The woman shared the full situation in a Reddit post titled “AITA for telling my grandparents not to bother visiting me and my baby after they have ignored me for the last 28 years?”: https://www.reddit.com/r/AmItheAsshole/comments/jns4dm/aita_for_telling_my_grandparents_not_to_bother/
In an edit, the poster acknowledged that calling them in the first place may have made the situation confusing. She said her father had pressured her to share the pregnancy news and kept pestering her about it. At the time, she had not fully thought through what might happen next. She never expected her grandmother to actually want to visit, and she regretted making the call.
She also added more family context. She had two younger siblings from her father’s remarriage, and they had received slightly more attention from the grandparents than she had. If the grandparents visited, they would likely have the chance to see those siblings too.
The most painful detail came near the end of the post. The woman said that when she was born, her grandparents told her father that her mother was a horrible person, said they hated the baby’s name, and used deeply cruel language about her mother.
That history made the request for a visit feel even heavier. The poster was not simply dealing with distant relatives who had drifted away. She was dealing with people who had allegedly rejected her family from the beginning, ignored her through a hard upbringing, and only reappeared when there was a baby to meet.
Her father agreed that the way they had ignored her was wrong. But the poster was still unsure whether she should let them visit anyway. She clarified that they would not be staying with her if they came, but even that did not solve the larger issue. She did not feel obligated to have a relationship with them, and she did not want her son pulled into a family bond that had never been built with her first.
The emotional question at the center of the post was not about one visit. It was about whether becoming a mother meant she had to reopen a door that had been closed her entire life.
Most commenters told the poster she was not wrong for refusing the visit.
Many said grandparents and great-grandparents are not automatically owed access to a baby, especially when they have not made an effort to build a relationship with the parent. Several commenters said seeing a child is a privilege that comes through trust, care, and consistency, not a right people can claim after years of absence.

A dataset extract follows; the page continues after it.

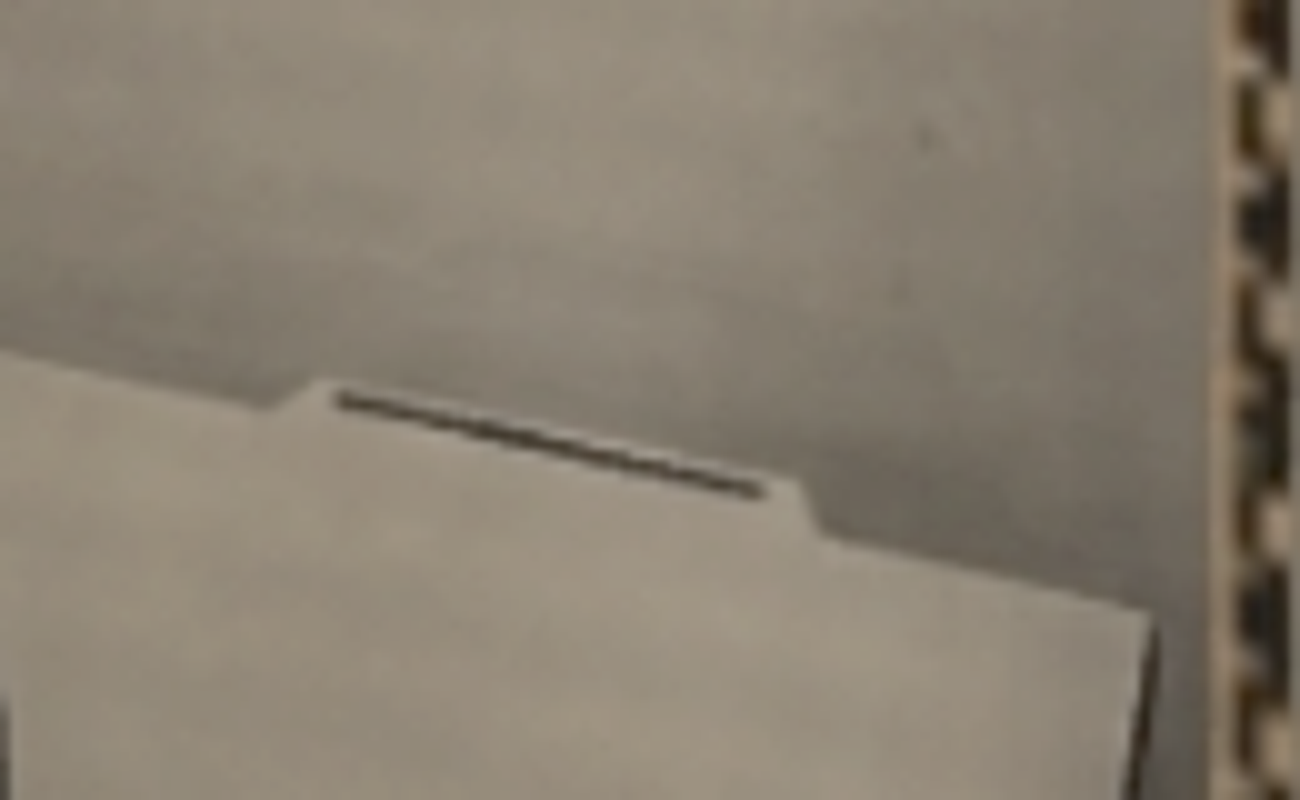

Others focused on the poster’s father pressuring her to make the original call. They said he may have meant well, but his desire for family connection had created a situation the poster now had to manage. Some commenters suggested she tell her grandparents directly that calling them was done out of respect for her father, not as an invitation to become close.
A few commenters were more cautious. They said there may be missing history, especially since family rifts can be complicated and children do not always know what happened between adults. Some suggested having one honest conversation before making a final decision, especially if the poster wanted answers or closure.
But even those commenters generally agreed that she did not have to host a visit before she felt ready. If she wanted distance, she was allowed to keep it.
Several people also said the grandparents’ sudden plan to come in January was inappropriate because they stated it instead of asking. To those commenters, that alone showed the poster needed to be clear and direct before the situation grew more uncomfortable.
The strongest advice was to stop hinting and start communicating plainly. If she did not want them to visit, commenters said, she needed to say so. Not cruelly, not with a dramatic fight, but clearly enough that nobody could pretend they misunderstood.
The poster’s baby may have sparked the renewed interest, but commenters kept bringing the focus back to the mother. She was the one who had lived with the absence. She was the one who had to decide whether these relatives deserved a place in her life now. And according to most of Reddit, she did not have to hand them access to her child just because they finally decided to show up.